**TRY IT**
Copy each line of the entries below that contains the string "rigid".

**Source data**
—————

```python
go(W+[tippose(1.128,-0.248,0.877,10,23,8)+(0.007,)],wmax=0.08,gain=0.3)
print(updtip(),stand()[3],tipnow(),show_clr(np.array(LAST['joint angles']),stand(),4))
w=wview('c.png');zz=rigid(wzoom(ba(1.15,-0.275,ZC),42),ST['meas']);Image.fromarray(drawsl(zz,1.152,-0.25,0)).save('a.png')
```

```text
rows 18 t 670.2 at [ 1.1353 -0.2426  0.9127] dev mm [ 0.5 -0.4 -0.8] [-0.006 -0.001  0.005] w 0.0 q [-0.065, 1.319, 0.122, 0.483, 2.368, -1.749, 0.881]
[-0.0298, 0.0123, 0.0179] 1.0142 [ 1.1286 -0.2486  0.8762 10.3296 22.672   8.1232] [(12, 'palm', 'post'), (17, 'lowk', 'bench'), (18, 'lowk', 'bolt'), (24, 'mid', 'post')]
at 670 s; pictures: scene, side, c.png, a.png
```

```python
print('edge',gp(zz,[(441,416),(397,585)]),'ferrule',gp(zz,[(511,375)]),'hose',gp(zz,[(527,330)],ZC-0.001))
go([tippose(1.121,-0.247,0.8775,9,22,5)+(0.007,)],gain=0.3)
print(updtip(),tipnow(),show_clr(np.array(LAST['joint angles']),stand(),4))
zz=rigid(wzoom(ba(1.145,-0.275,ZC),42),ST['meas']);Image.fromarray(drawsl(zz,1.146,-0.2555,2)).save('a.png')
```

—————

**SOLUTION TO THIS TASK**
w=wview('c.png');zz=rigid(wzoom(ba(1.15,-0.275,ZC),42),ST['meas']);Image.fromarray(drawsl(zz,1.152,-0.25,0)).save('a.png')
zz=rigid(wzoom(ba(1.145,-0.275,ZC),42),ST['meas']);Image.fromarray(drawsl(zz,1.146,-0.2555,2)).save('a.png')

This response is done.